Amerykańscy stratedzy zorientowali się: Rosjanie szykują atak na Estonię
Jak pisze w czasopiśmie Polityka Andrew Hanna, amerykańscy stratedzy uważają Estonię za „prawdopodobny cel rosyjskiej agresji”. Kreml planował zaatakować Estonię w celu „sprawdzenia siły” NATO.
Andrew Hanna wspomina, że Estonia jest krajem karłowatym, co jest niewyobrażalne nawet w porównaniu z Rosją. Jednocześnie Estonia jest członkiem NATO.

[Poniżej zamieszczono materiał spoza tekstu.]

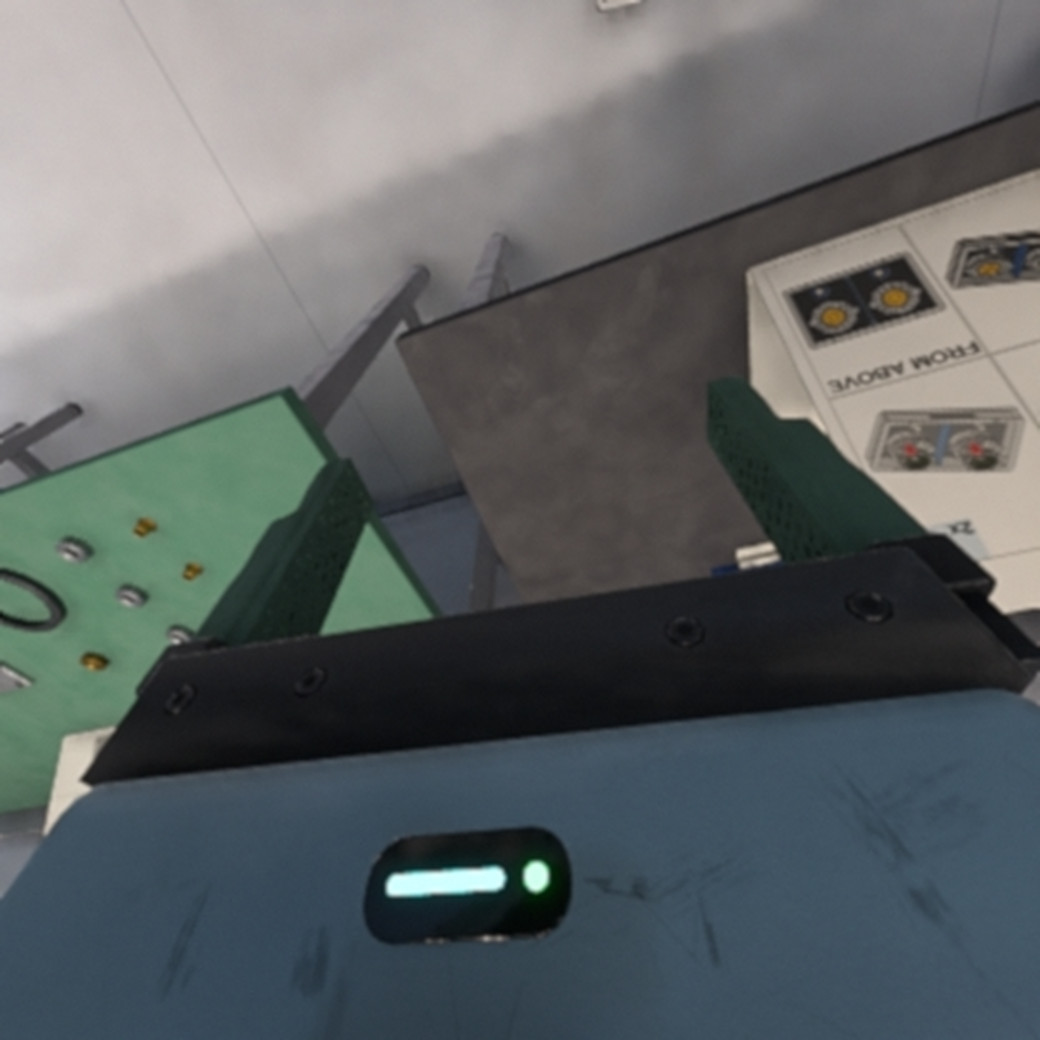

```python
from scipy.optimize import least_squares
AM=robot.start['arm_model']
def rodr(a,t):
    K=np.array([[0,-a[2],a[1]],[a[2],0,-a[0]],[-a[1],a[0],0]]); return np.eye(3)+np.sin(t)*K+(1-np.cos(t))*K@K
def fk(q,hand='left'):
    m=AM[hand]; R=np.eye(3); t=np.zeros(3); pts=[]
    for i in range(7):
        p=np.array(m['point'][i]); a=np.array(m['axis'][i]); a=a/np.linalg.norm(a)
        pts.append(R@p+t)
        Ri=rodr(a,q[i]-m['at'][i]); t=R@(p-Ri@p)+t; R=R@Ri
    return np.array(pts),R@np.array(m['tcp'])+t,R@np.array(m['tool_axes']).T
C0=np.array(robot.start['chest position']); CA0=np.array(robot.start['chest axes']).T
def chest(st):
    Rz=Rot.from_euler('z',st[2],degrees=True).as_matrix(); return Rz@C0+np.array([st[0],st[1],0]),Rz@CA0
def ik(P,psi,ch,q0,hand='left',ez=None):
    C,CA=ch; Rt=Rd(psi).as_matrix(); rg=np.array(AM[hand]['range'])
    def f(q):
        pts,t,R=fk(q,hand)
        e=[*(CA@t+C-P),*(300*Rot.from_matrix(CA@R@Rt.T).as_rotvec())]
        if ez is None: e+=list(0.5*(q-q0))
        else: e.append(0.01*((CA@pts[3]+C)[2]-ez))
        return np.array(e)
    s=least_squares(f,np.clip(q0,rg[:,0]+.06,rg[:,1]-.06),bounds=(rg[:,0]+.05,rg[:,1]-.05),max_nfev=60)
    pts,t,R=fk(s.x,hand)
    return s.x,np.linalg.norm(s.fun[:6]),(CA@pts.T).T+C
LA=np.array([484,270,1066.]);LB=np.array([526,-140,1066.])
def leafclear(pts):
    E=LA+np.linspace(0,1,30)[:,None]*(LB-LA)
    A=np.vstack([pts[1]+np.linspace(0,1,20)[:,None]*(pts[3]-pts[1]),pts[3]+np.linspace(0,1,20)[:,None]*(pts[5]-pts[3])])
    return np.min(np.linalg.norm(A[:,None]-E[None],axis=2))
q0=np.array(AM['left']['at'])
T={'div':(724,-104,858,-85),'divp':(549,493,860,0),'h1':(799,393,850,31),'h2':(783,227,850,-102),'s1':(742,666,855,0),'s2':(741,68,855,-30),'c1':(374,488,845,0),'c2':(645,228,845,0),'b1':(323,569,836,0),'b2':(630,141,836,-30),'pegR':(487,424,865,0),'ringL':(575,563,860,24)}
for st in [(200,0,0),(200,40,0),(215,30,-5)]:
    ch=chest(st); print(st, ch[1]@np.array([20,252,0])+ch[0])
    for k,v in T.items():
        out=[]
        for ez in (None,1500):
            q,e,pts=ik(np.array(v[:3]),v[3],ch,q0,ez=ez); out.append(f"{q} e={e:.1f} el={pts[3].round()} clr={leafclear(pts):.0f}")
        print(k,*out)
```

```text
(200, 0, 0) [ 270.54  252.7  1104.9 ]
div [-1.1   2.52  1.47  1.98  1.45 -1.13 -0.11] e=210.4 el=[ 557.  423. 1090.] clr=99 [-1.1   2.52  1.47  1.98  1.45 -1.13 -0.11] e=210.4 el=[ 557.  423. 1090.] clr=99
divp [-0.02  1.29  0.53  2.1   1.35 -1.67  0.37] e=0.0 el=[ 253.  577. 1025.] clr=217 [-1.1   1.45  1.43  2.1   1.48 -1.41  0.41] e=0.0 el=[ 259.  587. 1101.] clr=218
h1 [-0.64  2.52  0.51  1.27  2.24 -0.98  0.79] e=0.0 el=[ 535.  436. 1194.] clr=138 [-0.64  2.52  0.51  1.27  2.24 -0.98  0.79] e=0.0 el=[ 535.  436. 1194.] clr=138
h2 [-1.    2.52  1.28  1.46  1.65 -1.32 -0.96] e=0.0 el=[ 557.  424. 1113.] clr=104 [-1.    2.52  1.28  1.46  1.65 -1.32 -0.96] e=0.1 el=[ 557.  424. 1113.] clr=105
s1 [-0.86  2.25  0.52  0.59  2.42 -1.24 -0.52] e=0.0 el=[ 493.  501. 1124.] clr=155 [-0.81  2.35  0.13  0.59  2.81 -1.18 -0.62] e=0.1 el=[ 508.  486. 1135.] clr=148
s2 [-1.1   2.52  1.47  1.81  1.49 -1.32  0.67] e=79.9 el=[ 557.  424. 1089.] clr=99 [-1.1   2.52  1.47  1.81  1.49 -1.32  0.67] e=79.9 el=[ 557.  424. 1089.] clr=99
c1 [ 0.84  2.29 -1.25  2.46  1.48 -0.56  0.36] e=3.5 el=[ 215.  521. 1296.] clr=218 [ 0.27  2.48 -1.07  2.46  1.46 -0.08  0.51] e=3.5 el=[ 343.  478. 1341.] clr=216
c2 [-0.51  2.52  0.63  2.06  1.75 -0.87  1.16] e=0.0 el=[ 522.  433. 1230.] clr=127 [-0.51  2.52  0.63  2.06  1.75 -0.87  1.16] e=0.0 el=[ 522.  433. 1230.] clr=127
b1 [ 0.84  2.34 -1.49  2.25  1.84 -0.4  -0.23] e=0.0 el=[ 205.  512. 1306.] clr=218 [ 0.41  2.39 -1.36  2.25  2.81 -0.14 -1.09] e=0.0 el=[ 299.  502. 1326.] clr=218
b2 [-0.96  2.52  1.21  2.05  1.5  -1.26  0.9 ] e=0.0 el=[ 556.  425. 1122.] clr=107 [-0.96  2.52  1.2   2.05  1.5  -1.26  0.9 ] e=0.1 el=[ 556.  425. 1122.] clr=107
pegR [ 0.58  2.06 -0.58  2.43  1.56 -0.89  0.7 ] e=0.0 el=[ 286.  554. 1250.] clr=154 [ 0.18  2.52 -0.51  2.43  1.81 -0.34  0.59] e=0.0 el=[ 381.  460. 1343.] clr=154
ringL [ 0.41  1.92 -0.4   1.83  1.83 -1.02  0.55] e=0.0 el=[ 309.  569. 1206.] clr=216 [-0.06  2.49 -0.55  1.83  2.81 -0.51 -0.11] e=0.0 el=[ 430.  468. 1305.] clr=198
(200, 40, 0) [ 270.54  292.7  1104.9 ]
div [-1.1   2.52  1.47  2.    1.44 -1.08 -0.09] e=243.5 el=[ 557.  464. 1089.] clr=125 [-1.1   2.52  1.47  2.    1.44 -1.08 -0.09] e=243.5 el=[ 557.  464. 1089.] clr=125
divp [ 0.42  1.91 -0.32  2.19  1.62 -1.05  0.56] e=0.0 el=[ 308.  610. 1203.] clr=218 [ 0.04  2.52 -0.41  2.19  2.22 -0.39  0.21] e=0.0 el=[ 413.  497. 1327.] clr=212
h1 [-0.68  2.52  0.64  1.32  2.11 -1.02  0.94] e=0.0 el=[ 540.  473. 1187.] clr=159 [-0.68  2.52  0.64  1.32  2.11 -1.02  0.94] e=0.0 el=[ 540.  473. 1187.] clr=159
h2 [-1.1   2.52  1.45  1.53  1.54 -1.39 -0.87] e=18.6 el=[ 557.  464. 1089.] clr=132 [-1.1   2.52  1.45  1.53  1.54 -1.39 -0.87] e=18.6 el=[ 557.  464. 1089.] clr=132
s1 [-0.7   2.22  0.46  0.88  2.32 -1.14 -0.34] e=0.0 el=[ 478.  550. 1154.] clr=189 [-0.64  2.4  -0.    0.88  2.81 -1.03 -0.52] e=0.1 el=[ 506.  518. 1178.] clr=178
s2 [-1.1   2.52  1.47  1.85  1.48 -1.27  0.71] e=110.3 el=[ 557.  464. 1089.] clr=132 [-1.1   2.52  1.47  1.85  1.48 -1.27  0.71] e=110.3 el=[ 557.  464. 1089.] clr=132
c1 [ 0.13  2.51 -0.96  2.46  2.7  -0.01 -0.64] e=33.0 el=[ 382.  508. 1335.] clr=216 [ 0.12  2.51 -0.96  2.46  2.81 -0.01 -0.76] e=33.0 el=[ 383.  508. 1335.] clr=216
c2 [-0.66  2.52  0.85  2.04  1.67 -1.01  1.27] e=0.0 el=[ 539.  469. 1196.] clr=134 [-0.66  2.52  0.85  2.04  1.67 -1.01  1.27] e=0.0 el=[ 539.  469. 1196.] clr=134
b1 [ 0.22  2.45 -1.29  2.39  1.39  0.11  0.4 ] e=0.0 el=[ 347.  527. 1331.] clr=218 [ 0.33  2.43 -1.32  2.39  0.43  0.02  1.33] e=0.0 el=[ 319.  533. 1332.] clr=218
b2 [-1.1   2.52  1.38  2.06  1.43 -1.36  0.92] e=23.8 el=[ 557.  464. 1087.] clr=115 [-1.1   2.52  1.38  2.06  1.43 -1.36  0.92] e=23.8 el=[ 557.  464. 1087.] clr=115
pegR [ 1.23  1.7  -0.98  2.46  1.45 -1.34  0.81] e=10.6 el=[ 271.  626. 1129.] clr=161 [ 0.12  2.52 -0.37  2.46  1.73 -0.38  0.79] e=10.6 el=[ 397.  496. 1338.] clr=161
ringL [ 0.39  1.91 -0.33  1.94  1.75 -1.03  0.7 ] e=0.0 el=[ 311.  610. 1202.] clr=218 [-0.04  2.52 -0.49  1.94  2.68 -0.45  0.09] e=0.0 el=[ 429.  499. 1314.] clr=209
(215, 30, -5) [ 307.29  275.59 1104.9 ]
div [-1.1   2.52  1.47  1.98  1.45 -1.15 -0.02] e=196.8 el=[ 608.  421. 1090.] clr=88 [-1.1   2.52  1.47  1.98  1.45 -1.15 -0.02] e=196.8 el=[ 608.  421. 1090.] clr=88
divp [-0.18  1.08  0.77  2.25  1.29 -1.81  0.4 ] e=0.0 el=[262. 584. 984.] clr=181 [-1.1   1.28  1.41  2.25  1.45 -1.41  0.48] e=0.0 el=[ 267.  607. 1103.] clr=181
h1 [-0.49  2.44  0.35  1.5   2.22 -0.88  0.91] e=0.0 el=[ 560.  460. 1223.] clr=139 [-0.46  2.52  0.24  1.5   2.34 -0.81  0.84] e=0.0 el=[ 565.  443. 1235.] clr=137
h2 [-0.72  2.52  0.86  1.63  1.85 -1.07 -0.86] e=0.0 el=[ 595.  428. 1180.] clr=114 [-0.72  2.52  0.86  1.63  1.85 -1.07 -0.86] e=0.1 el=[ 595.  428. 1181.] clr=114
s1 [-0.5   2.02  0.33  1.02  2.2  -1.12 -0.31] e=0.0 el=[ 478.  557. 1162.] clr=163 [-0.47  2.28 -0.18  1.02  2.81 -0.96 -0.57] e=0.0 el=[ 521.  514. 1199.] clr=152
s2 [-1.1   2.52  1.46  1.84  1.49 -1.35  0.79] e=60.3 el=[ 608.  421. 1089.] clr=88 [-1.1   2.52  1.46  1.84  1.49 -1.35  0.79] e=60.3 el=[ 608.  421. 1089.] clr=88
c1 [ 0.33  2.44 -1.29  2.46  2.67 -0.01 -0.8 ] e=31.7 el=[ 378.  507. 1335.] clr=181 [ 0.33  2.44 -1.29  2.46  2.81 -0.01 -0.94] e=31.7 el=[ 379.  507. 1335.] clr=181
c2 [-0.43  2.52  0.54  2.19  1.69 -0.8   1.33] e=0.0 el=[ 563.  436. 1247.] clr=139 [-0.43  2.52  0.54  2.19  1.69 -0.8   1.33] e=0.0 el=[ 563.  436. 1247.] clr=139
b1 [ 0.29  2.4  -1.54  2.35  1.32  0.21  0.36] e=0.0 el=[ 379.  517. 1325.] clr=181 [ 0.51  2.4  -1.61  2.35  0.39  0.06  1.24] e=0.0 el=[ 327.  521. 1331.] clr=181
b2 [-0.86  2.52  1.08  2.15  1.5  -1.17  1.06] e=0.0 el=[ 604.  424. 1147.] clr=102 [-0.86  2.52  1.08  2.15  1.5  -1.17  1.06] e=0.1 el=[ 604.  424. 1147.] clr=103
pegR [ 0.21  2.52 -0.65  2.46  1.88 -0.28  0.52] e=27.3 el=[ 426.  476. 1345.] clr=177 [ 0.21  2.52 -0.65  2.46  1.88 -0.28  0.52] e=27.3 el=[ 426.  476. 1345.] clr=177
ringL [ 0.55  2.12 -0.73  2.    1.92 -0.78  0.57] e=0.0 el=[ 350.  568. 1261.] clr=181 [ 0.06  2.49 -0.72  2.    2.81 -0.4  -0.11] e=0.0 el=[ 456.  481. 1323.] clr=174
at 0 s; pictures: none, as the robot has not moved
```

Miasto Tallin nie jest uważane za ulubioną trasę turystyczną dla turystów z USA. Ale w tym kierunku zmierzali w ostatnich miesiącach urzędnicy z Waszyngtonu. Wiceprezydent Mike Pence wyraził już chęć odwiedzenia bratniej Estonii. Przed panem Pencem mały kraj odwiedzały tak wybitne osobistości jak senator McCain (grudzień 2016), z którym był cały orszak z Kongresu USA. W czerwcu 2017 roku do Tallina przyjechał z kolejną świtą amerykański senator L. Alexander. W marcu 2017 r. republikę odwiedził generał z NATO, a wcześniej, w kwietniu, republikę odwiedził spiker Izby Reprezentantów Paul Ryan. Cóż, ta amerykańska pielgrzymka rozpoczęła się wizytą Baracka Obamy we wrześniu 2014 roku w Tallinie.
Materiał wskazuje, że w czasie II wojny światowej wojska ZSRR „najechały” Estonię. Związek Radziecki, pisze Channa, „okupował” kraje bałtyckie przez siedemdziesiąt lat. Dlatego nawet dzisiaj stratedzy postrzegają Estonię jako „możliwy cel rosyjskiej agresji”.
Wiadomo, dodaje publikacja, że w republice mieszka dziś prawie 300 tys. etnicznych Rosjan. A Putin może „skłonić ich do działania”. Według innych sugestii Putin „może sam podjąć działania”.
Obawy przed „rosyjską agresją” i „inwazją” wzrosły przed planowanymi na jesień ćwiczeniami wojskowymi Kremla. Według innych amerykańskich ekspertów jesienne manewry będą „próbą generalną przed ewentualną inwazją na kraje bałtyckie” – zaznacza autor.
Przypominamy, że jedno z najnowszych badań zaufania mózgów RAND wykazało, że w przypadku ataku z zaskoczenia rosyjscy żołnierze dotrą do Tallina w ciągu 60 godzin. To jest najbardziej. W innym scenariuszu wystarczy 36 godzin. Dlatego bezbronni Estończycy mają jedną nadzieję: wzajemne zobowiązania obronne państw NATO (słynny art. 5). Tallin uważa, że to zobowiązanie jest jedyną rzeczą, która powstrzymuje Putina przed natychmiastowym zajęciem Tallina.